While we Americans are rightfully angry with our banks for taking us down the subprime road to unemployment, foreclosure, devastated retirement savings and all of the other trappings of recession, the Swiss must be furious with UBS for the havoc it has wrecked on the famous Swiss banking industry which relied on its stringent bank secrecy policies for much of its success. UBS helped more than 52,000 Americans evade US tax by helping them set up Swiss bank accounts through off-shore entities. Impressively, the IRS started investigating in May 2008 and has already racked up four guilty pleas and has publicly disclosed that it is actively pursuing more than 150 other criminal investigations in UBS-related cases.

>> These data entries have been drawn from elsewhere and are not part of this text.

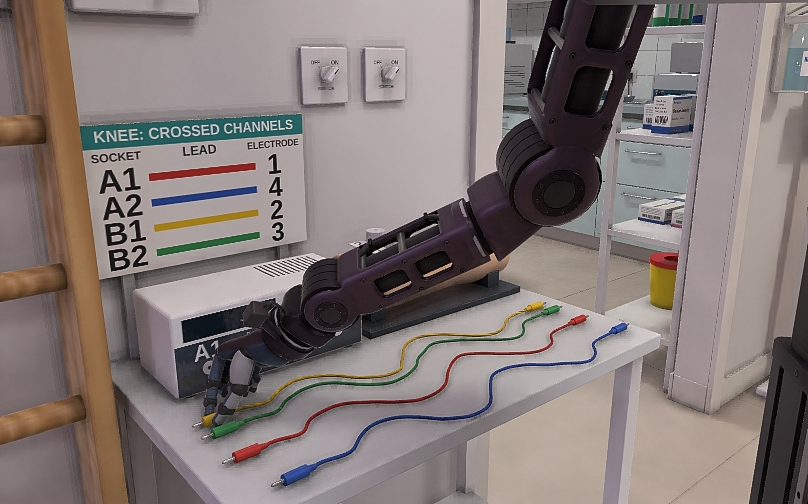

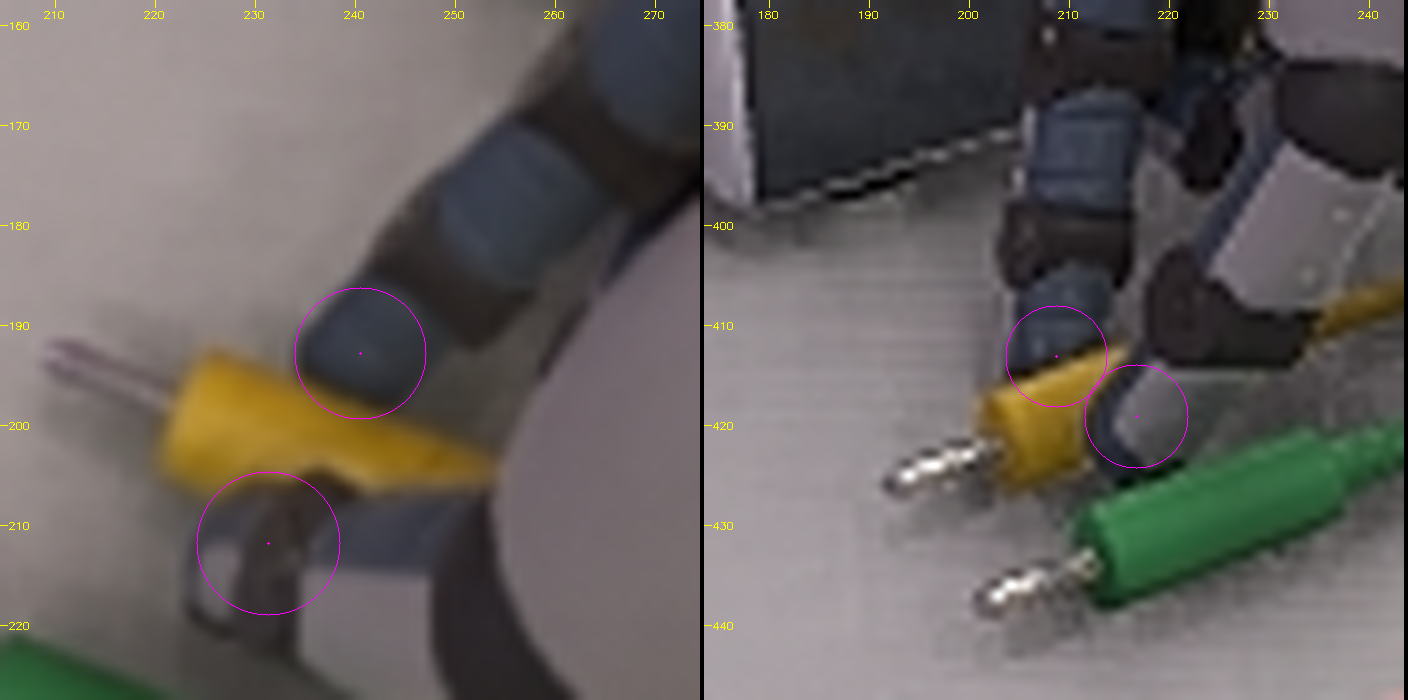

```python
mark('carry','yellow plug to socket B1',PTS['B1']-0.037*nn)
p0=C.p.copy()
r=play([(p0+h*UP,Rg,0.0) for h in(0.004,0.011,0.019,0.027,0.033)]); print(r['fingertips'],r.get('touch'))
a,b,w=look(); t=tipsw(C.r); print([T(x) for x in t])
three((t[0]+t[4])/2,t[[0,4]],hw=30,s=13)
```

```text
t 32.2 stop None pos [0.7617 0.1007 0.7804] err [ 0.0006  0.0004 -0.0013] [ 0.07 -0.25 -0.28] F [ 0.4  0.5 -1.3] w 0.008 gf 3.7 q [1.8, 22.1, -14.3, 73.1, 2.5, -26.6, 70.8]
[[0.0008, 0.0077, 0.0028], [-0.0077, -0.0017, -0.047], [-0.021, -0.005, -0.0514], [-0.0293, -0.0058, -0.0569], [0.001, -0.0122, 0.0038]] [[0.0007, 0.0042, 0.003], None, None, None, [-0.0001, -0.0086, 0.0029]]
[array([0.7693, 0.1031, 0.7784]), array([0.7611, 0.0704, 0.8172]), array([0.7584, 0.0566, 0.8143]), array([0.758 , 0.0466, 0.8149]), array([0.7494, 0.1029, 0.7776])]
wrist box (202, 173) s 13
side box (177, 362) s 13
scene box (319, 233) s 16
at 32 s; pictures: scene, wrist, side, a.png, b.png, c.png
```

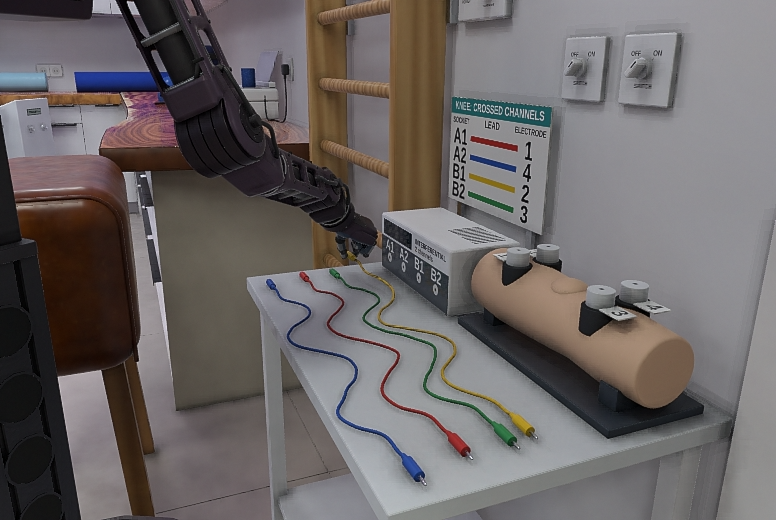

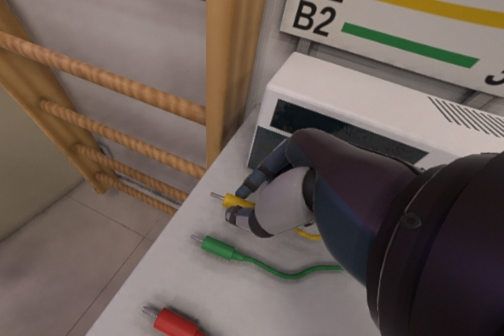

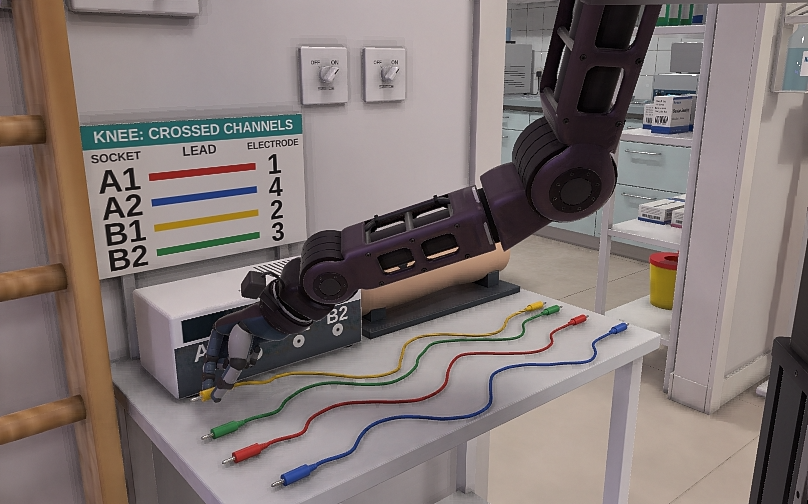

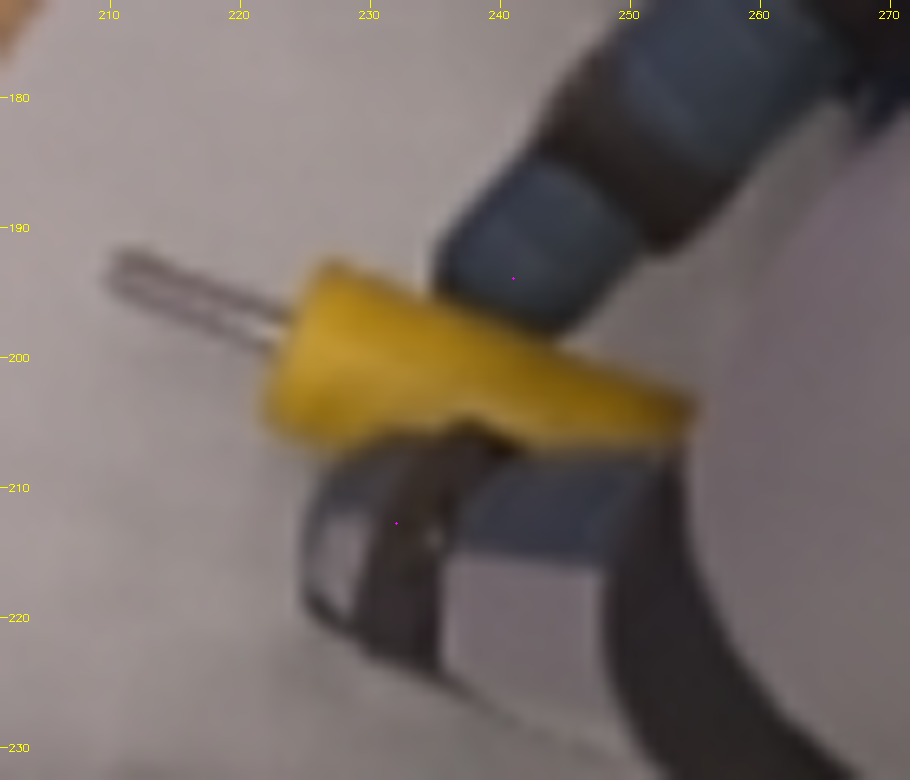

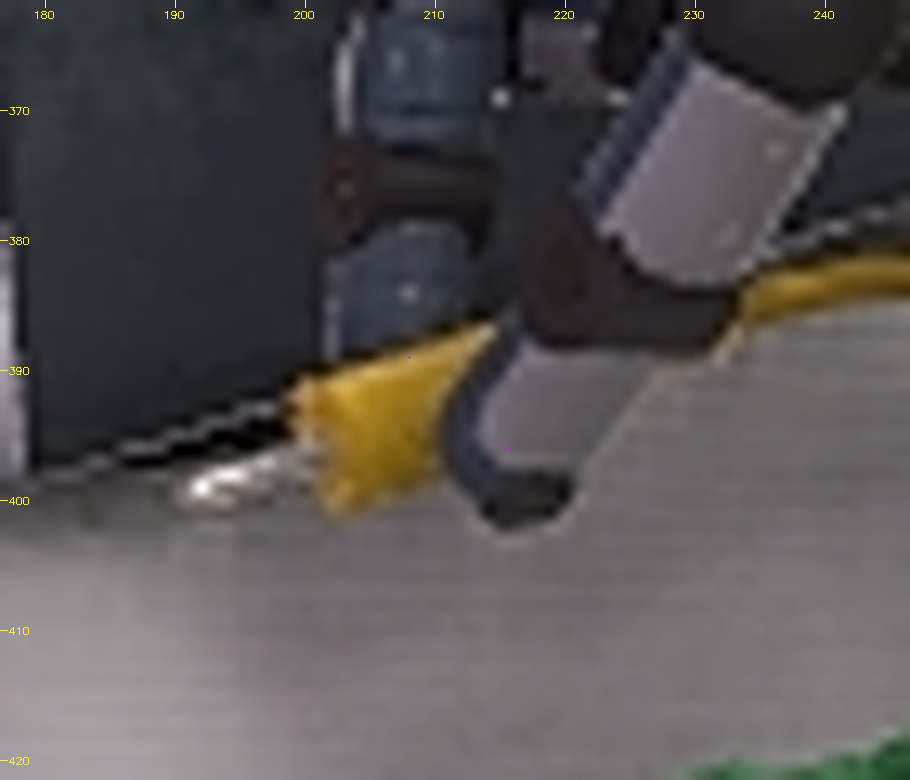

Through the information obtained from taxpayers pleading guilty, the US has learned much more about how the system worked. Through the help of UBS representatives and Swiss lawyers, the Americans who purchased their services used entities formed in Hong Kong and other countries to funnel money through and did not report billions of dollars of reportable income. Some of the defendants have disclosed that UBS executives would travel to the US dressed as tourists in an attempt to avoid detection. One of the taxpayers who admitted guilt apparently got cold feet at one time and wanted to come clean with the IRS. To help reduce his anxiety, UBS helped move some of his funds to a smaller Swiss bank assuring him that, because the bank was smaller, it would not be subject to the same amount of scrutiny as UBS. A Swiss lawyer working with UBS also assured him that a high-ranking Swiss government official had provided assurances that his name had not been turned over to the IRS and that the official had been paid $45,000 for this information.
In February 2009, UBS and the US entered into a settlement agreement wherein UBS paid $780 million in fines and turned over 255 names of Americans who had committed tax fraud. Since then, the IRS has been battling UBS for the additional 52,000 names of evading taxpayers, but Switzerland told UBS that it would violate Swiss privacy rules if it turned the names over. Switzerland apparently felt that this demand so threatened its bank industry that it took over the negotiations with the US from UBS. At least 10 other Swiss and European banks have been identified as having held some of US tax evader funds and whether they too were engaged in wrongdoing will likely be pursued by the IRS.
Last week, the US and Switzerland reached an agreement under which Switzerland has agreed that UBS will disclose an estimated 4,450 names of Americans who evaded tax with its help and about 10,000 accounts. However, there has been no disclosure about what parameters will be used to determine which names will be released. This puts these US tax evaders in a real dilemma. Several months ago, the IRS introduced a program to allow UBS tax evaders to come clean and generally avoid jail time so long as they paid all past due taxes and substantial penalties. This program ends September 23, so the evaders now must decide whether to come clean, pay most of the hidden money to the IRS through taxes and penalties, but at least be able to sleep at night knowing that orange jumpsuits are not in their future or take the chance that they are one of the lucky ones whose name will not be revealed and their Swiss account holdings will remain secret and intact.
As a result of the UBS case, Switzerland has agreed to amend its tax treaty with the US. Historically, Switzerland distinguished between tax fraud and tax evasion, which enabled its banks to assure depositors that their accounts would remain secret. While the basis for the Switzerland's unique distinction between tax fraud and tax evasion is not entirely clear, it appears that Switzerland defined tax fraud as taking some active and deliberate action to defraud the tax authorities -- like falsifying a document -- whereas omitting things, like millions of dollars of income, was only tax evasion. And in Switzerland, tax fraud was a crime but tax evasion was only a civil matter and not of much consequence. Its tax treaties with other countries required Switzerland to cooperate with the other country in investigating tax fraud, but Switzerland thought tax evasion did not fall within these treaty obligations and the Swiss banks could assure depositors who committed only tax evasion of bank secrecy.
Most other nations don't take the same lax attitude toward tax evasion that Switzerland did and the OECD, an international organization, threatened to put Switzerland on the tax haven list. Switzerland capitulated and is adopting the OECD's definition which makes tax evasion, as well as tax fraud, a crime. This means that Switzerland, by treaty, will be obligated to cooperate with the IRS to catch US taxpayers cheating on their taxes, i.e., turn over names, account numbers, account information, etc.
Swiss banks reportedly are now hawking Switzerland's famous stability to potential depositors instead of its historic bank secrecy laws.